Elven war councils convened beneath ancient boughs.High-Human conclaves activated long-prepared contingencies.Troll gates sealed, forges roaring as pressure weapons were born.Demons knelt—not in worship, but in acknowledgement.

"The Trolls and the Devils aligned," she said."The Elves and the High-Humans answered."

Faker's voice was low. "And the humans?"

"They survived where they could," the priestess replied. "History rarely favours those without leverage."

Mount Hulios erupted—not outward, but upward. A column of darkness pierced the sky, visible from every corner of Gilbert.

The Fifth Great Era had ended.

The First War of Reckoning had begun.

...

The Devil King was not born screaming.

It woke to silence.

The first thing the Devil King became aware of was weight.. the weight of it's fate.

"It's happening again" It spoke as the mountain shook.

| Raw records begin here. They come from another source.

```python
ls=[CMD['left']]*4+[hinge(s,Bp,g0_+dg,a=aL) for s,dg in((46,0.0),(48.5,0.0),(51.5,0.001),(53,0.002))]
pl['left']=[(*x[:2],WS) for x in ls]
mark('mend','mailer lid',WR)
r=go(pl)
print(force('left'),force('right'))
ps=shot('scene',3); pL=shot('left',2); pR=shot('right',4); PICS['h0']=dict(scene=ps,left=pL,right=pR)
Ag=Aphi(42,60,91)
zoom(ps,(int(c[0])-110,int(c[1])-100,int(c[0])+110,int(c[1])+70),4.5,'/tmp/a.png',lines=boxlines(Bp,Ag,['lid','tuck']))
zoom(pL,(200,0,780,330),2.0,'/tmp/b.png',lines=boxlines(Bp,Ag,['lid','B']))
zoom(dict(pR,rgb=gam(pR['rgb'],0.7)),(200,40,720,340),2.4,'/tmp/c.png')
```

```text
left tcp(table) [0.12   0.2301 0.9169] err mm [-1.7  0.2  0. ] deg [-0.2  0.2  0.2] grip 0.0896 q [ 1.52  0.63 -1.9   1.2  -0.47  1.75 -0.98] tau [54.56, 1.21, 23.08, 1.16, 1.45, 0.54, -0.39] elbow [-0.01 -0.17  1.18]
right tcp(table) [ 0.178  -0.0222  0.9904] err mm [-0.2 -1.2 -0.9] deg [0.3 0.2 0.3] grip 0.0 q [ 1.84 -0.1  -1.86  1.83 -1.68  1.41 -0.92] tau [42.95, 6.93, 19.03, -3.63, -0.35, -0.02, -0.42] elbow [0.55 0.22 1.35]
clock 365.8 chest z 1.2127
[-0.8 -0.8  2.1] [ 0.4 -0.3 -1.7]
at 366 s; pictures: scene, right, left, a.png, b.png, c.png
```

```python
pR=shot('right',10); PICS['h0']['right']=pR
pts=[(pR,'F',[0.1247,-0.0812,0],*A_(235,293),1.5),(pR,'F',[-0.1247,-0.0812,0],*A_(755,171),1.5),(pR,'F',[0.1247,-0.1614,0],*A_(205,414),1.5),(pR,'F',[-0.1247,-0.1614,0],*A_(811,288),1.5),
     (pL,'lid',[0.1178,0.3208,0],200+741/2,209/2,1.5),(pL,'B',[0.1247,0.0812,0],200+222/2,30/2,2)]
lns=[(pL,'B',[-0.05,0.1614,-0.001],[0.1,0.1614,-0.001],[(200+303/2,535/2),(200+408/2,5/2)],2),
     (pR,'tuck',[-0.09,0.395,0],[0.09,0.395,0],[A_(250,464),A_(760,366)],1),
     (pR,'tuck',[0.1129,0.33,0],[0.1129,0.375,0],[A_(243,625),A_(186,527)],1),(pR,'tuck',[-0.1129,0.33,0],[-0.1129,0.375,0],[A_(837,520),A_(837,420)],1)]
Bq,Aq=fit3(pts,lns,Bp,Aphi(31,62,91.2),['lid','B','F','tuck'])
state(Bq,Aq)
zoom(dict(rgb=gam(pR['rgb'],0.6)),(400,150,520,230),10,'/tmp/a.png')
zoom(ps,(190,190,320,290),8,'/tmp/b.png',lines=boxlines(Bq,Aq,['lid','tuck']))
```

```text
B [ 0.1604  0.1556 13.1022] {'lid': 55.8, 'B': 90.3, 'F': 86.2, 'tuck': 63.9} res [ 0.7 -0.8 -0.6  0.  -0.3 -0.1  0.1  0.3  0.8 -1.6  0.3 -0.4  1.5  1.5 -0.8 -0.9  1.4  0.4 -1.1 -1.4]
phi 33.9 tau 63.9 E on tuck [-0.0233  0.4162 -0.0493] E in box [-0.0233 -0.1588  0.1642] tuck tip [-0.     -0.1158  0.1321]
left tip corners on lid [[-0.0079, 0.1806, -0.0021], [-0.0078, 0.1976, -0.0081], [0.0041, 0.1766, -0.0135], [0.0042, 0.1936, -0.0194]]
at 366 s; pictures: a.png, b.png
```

He did not need to ask who he was. The world already knew. It had shaped itself around that knowledge long before his eyes opened.

He rose.

Obsidian cracked and fell away from him like shed skin. The throne behind him did not collapse; it simply ceased to matter. Magicules recoiled, then aligned, flowing toward him in perfect obedience. Not worship. Not fear.

Function.

The Devil King was an answer.

He remembered the eras before this one—not as memories, but as patterns. Four times before, the world had grown confident. Four times before, prosperity had hardened into arrogance, abundance into imbalance. And four times before, he had awakened in this same hollow, beneath this same sky, at the precise moment the world believed itself complete.

He did not hate Gilbert.

Hatred required preference.

He existed to correct.

As he stepped forward, the mountain reshaped itself—not crumbling, but yielding. Every step recalibrated the laws around him. Gravity adjusted. Mana density normalised. Probability narrowed.

Far beyond Hulios, the first ripples spread.

In elven forests, ancient trees groaned as their roots drank magic too quickly, too greedily.In High-Human sanctums, perfected circulatory systems began to strain, magicules pushing past optimal thresholds.In troll forges, pressure climbed to dangerous levels—and the elders smiled grimly.In demon lands, lesser devils knelt instinctively, not to a ruler, but to a constant.

The Devil King lifted his gaze.

He saw the world as it truly was—not divided by borders, but by distribution. Magic pooled where it should not. Faithless abundance stretched the fabric thin. The mythical races had drawn too close to the source, and the lower races were paying the price.

Balance had tipped.

History demanded response.

He did not summon armies.

They came to him.

Devils emerged from fractures in reality, drawn to the axis of correction. Demon Lords stirred—one per great era, each recognising the same signal they had answered before. Troll elders opened sealed gates, their mountain-halls vibrating with resonance that matched Hulios itself.

This was not alliance born of diplomacy.

It was alignment.

The Devil King did not speak, yet his will propagated through ley currents like a command written into the planet's crust.

Contain the excess.Apply pressure.Restore equilibrium.

Across Gilbert, elves and High-Humans felt it at the same moment.

Not a threat.

A verdict.

Elven councils convened beneath glowing canopies, realizing too late that listening to the world was no longer enough when others had begun reshaping it. High-Human conclaves activated contingencies prepared across generations the bloodlines refined for a war they had always known would come.

Because deep down, every race remembered.

The Devil King always came when the world believed it no longer needed him.

Standing at the peak of Hulios now, he looked across Gilbert—not with malice, not with triumph, but with inevitability.

This war was not punishment.

It was maintenance.

And as the Fifth Great Era bled into the First War of Reckoning, the Devil King took his first true breath and the world began to break exactly where it needed to.